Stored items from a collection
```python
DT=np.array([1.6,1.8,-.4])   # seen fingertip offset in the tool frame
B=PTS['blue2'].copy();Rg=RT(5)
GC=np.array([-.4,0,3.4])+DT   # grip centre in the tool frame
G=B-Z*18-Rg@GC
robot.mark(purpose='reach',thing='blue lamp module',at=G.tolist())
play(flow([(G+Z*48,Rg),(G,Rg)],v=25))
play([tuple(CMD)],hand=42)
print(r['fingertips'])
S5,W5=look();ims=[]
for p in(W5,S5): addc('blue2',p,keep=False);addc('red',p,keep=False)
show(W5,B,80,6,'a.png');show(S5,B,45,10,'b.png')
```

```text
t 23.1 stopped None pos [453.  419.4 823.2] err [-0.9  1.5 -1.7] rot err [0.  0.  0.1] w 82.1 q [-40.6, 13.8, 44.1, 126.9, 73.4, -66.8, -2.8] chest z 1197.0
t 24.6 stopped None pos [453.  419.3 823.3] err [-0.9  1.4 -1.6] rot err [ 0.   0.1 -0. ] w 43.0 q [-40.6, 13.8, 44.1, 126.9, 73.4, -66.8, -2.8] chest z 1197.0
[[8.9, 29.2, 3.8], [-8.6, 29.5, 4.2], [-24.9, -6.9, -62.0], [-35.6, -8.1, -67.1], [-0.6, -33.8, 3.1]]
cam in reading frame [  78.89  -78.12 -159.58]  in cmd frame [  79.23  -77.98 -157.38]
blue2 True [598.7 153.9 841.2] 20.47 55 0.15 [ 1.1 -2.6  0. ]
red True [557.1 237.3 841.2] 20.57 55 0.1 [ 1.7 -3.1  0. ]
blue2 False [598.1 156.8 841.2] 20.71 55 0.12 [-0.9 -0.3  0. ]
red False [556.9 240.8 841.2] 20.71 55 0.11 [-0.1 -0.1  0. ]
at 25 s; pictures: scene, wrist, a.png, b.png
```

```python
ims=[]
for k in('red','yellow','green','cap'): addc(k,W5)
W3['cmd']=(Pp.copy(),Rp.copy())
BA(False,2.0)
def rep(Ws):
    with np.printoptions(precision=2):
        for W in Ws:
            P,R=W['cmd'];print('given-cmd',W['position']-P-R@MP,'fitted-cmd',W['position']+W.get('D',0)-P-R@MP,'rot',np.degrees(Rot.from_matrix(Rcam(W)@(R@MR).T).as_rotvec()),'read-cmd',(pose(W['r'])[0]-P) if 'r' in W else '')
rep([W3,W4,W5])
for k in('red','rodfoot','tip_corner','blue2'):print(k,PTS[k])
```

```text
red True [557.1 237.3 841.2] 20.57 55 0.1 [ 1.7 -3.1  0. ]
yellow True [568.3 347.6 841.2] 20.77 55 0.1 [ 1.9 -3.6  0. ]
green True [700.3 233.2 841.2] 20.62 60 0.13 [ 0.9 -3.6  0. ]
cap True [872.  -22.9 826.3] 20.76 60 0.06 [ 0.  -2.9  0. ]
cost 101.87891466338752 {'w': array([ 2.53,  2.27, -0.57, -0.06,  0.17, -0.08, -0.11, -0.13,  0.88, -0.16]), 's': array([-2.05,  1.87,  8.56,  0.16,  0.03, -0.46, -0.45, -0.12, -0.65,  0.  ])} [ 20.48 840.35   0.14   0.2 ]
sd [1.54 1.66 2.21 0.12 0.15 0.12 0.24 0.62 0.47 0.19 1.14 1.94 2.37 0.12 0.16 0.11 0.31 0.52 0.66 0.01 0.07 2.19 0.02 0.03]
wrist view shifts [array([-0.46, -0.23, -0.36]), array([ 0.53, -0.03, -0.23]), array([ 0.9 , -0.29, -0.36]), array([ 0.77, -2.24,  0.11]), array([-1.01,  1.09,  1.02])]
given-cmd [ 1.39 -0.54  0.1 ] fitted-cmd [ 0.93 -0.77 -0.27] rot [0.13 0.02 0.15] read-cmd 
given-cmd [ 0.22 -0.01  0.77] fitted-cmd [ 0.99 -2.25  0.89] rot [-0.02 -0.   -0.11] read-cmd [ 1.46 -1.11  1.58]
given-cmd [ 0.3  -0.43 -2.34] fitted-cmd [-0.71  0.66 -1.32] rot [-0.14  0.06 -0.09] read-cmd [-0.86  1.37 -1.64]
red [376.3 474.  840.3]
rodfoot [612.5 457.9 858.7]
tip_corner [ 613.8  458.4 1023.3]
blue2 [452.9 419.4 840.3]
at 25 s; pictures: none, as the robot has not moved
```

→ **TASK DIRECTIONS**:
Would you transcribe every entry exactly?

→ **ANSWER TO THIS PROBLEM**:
```python
DT=np.array([1.6,1.8,-.4])   # seen fingertip offset in the tool frame
B=PTS['blue2'].copy();Rg=RT(5)
GC=np.array([-.4,0,3.4])+DT   # grip centre in the tool frame
G=B-Z*18-Rg@GC
robot.mark(purpose='reach',thing='blue lamp module',at=G.tolist())
play(flow([(G+Z*48,Rg),(G,Rg)],v=25))
play([tuple(CMD)],hand=42)
print(r['fingertips'])
S5,W5=look();ims=[]
for p in(W5,S5): addc('blue2',p,keep=False);addc('red',p,keep=False)
show(W5,B,80,6,'a.png');show(S5,B,45,10,'b.png')
```

```text
t 23.1 stopped None pos [453.  419.4 823.2] err [-0.9  1.5 -1.7] rot err [0.  0.  0.1] w 82.1 q [-40.6, 13.8, 44.1, 126.9, 73.4, -66.8, -2.8] chest z 1197.0
t 24.6 stopped None pos [453.  419.3 823.3] err [-0.9  1.4 -1.6] rot err [ 0.   0.1 -0. ] w 43.0 q [-40.6, 13.8, 44.1, 126.9, 73.4, -66.8, -2.8] chest z 1197.0
[[8.9, 29.2, 3.8], [-8.6, 29.5, 4.2], [-24.9, -6.9, -62.0], [-35.6, -8.1, -67.1], [-0.6, -33.8, 3.1]]
cam in reading frame [  78.89  -78.12 -159.58]  in cmd frame [  79.23  -77.98 -157.38]
blue2 True [598.7 153.9 841.2] 20.47 55 0.15 [ 1.1 -2.6  0. ]
red True [557.1 237.3 841.2] 20.57 55 0.1 [ 1.7 -3.1  0. ]
blue2 False [598.1 156.8 841.2] 20.71 55 0.12 [-0.9 -0.3  0. ]
red False [556.9 240.8 841.2] 20.71 55 0.11 [-0.1 -0.1  0. ]
at 25 s; pictures: scene, wrist, a.png, b.png
```

```python
ims=[]
for k in('red','yellow','green','cap'): addc(k,W5)
W3['cmd']=(Pp.copy(),Rp.copy())
BA(False,2.0)
def rep(Ws):
    with np.printoptions(precision=2):
        for W in Ws:
            P,R=W['cmd'];print('given-cmd',W['position']-P-R@MP,'fitted-cmd',W['position']+W.get('D',0)-P-R@MP,'rot',np.degrees(Rot.from_matrix(Rcam(W)@(R@MR).T).as_rotvec()),'read-cmd',(pose(W['r'])[0]-P) if 'r' in W else '')
rep([W3,W4,W5])
for k in('red','rodfoot','tip_corner','blue2'):print(k,PTS[k])
```

```text
red True [557.1 237.3 841.2] 20.57 55 0.1 [ 1.7 -3.1  0. ]
yellow True [568.3 347.6 841.2] 20.77 55 0.1 [ 1.9 -3.6  0. ]
green True [700.3 233.2 841.2] 20.62 60 0.13 [ 0.9 -3.6  0. ]
cap True [872.  -22.9 826.3] 20.76 60 0.06 [ 0.  -2.9  0. ]
cost 101.87891466338752 {'w': array([ 2.53,  2.27, -0.57, -0.06,  0.17, -0.08, -0.11, -0.13,  0.88, -0.16]), 's': array([-2.05,  1.87,  8.56,  0.16,  0.03, -0.46, -0.45, -0.12, -0.65,  0.  ])} [ 20.48 840.35   0.14   0.2 ]
sd [1.54 1.66 2.21 0.12 0.15 0.12 0.24 0.62 0.47 0.19 1.14 1.94 2.37 0.12 0.16 0.11 0.31 0.52 0.66 0.01 0.07 2.19 0.02 0.03]
wrist view shifts [array([-0.46, -0.23, -0.36]), array([ 0.53, -0.03, -0.23]), array([ 0.9 , -0.29, -0.36]), array([ 0.77, -2.24,  0.11]), array([-1.01,  1.09,  1.02])]
given-cmd [ 1.39 -0.54  0.1 ] fitted-cmd [ 0.93 -0.77 -0.27] rot [0.13 0.02 0.15] read-cmd 
given-cmd [ 0.22 -0.01  0.77] fitted-cmd [ 0.99 -2.25  0.89] rot [-0.02 -0.   -0.11] read-cmd [ 1.46 -1.11  1.58]
given-cmd [ 0.3  -0.43 -2.34] fitted-cmd [-0.71  0.66 -1.32] rot [-0.14  0.06 -0.09] read-cmd [-0.86  1.37 -1.64]
red [376.3 474.  840.3]
rodfoot [612.5 457.9 858.7]
tip_corner [ 613.8  458.4 1023.3]
blue2 [452.9 419.4 840.3]
at 25 s; pictures: none, as the robot has not moved
```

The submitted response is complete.